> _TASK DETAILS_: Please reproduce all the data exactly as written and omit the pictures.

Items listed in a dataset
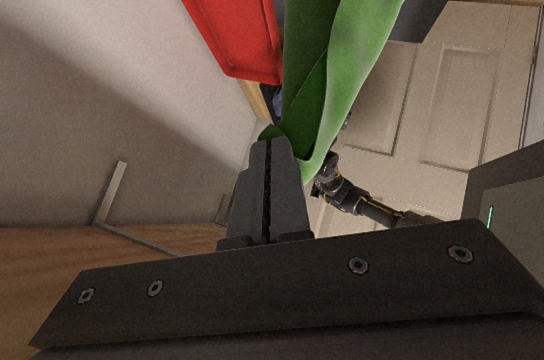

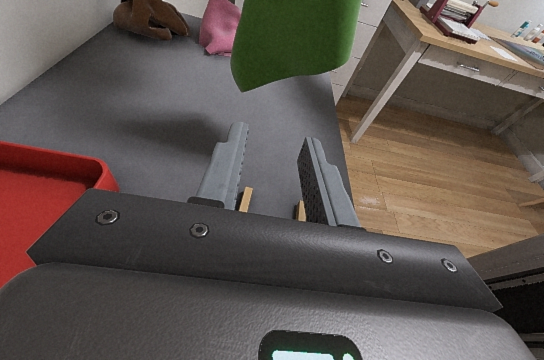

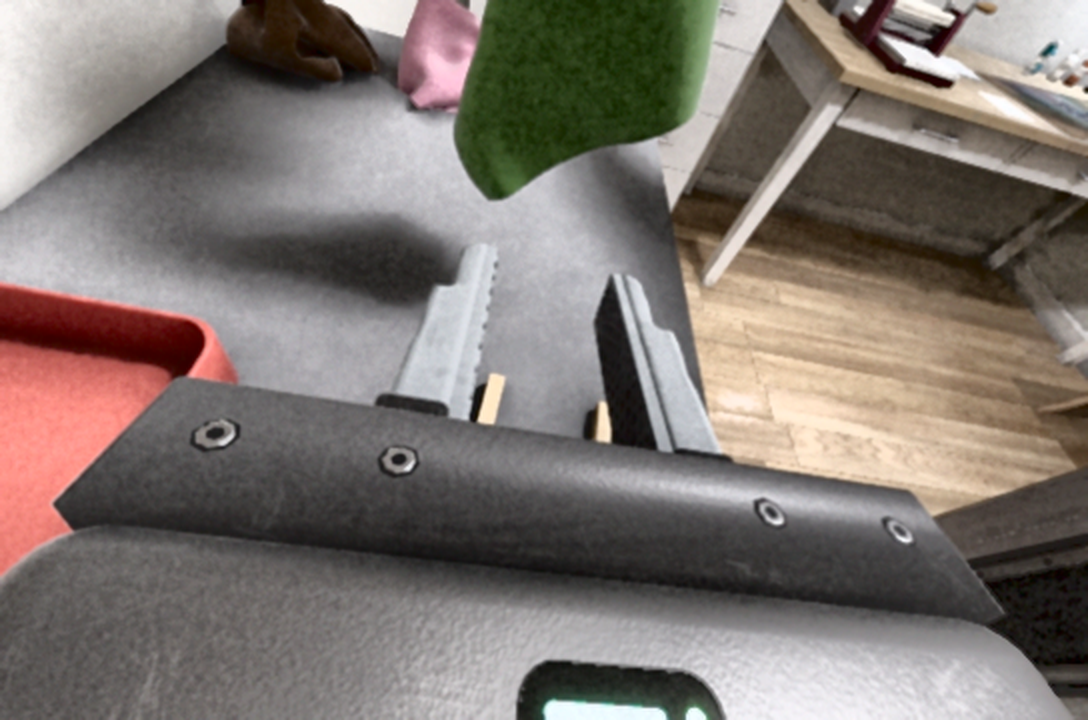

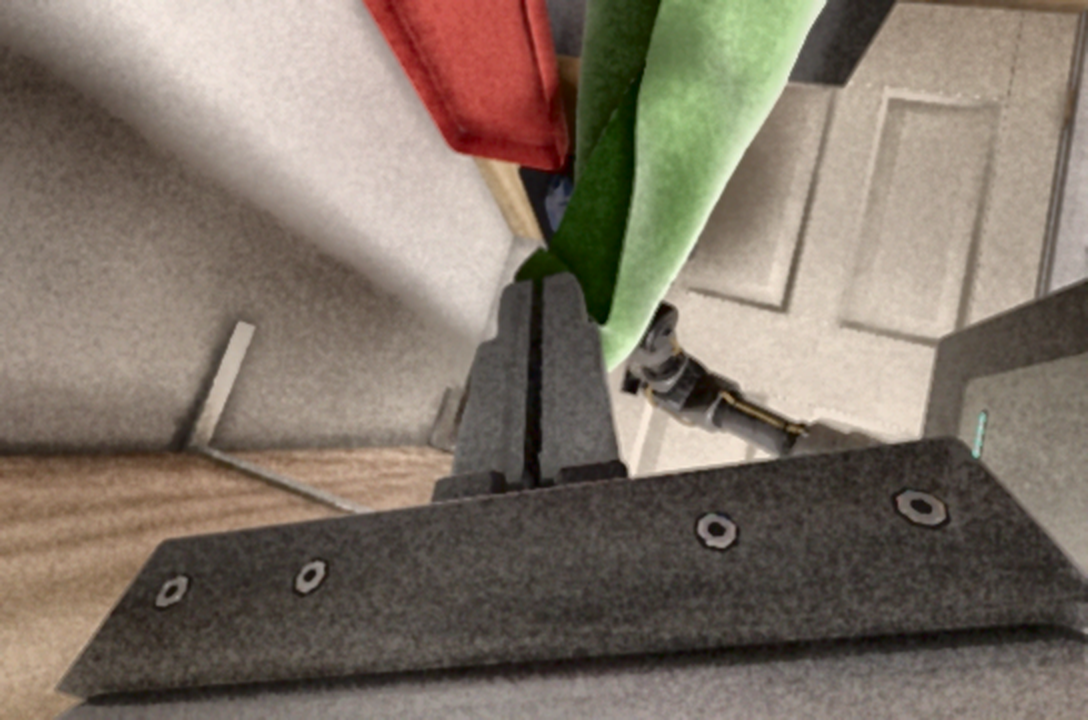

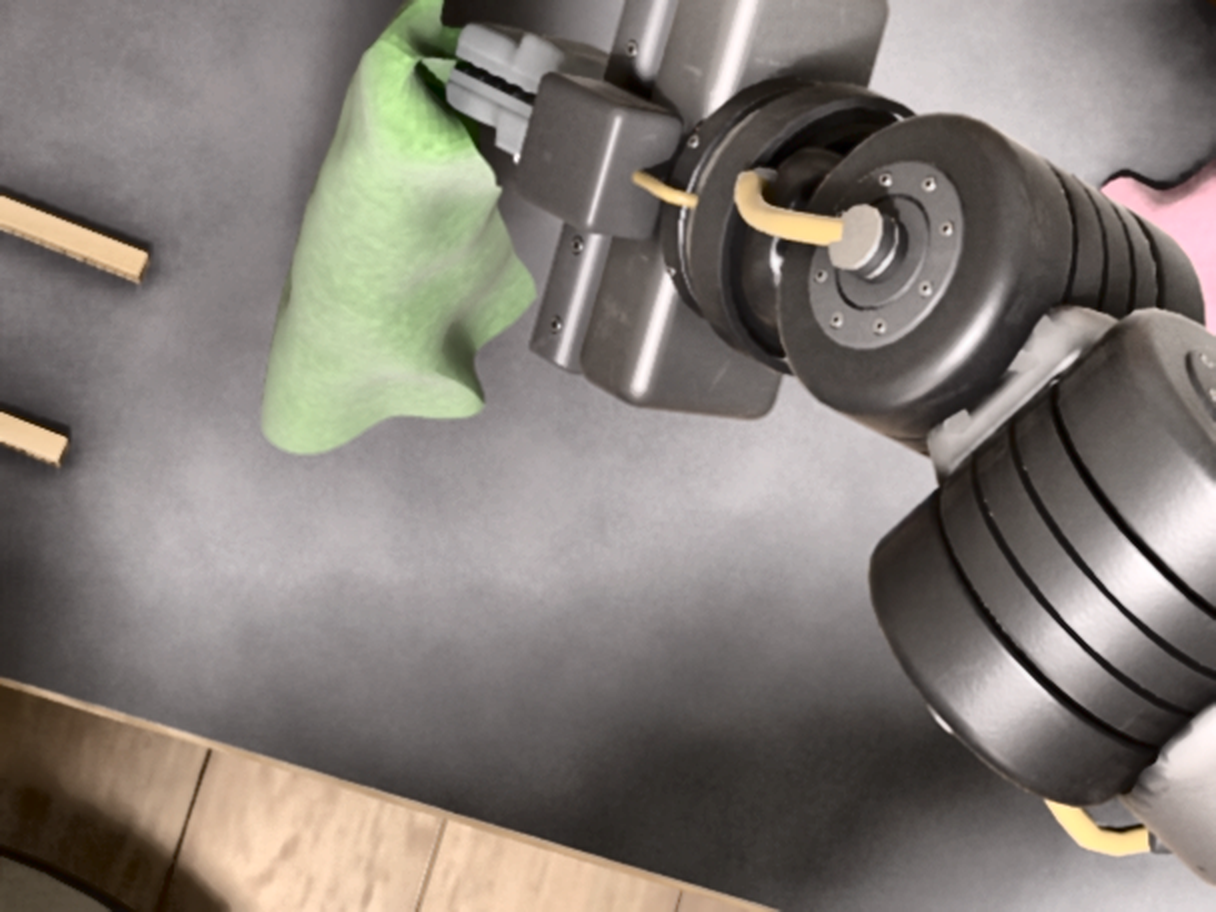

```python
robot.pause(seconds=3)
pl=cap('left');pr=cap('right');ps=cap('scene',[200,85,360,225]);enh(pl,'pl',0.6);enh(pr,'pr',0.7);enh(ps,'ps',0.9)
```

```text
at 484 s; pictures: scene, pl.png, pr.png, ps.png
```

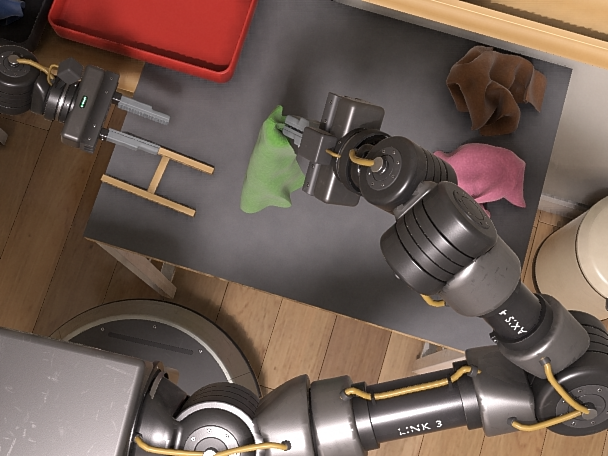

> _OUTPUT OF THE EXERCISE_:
```python
robot.pause(seconds=3)
pl=cap('left');pr=cap('right');ps=cap('scene',[200,85,360,225]);enh(pl,'pl',0.6);enh(pr,'pr',0.7);enh(ps,'ps',0.9)
```

```text
at 484 s; pictures: scene, pl.png, pr.png, ps.png
```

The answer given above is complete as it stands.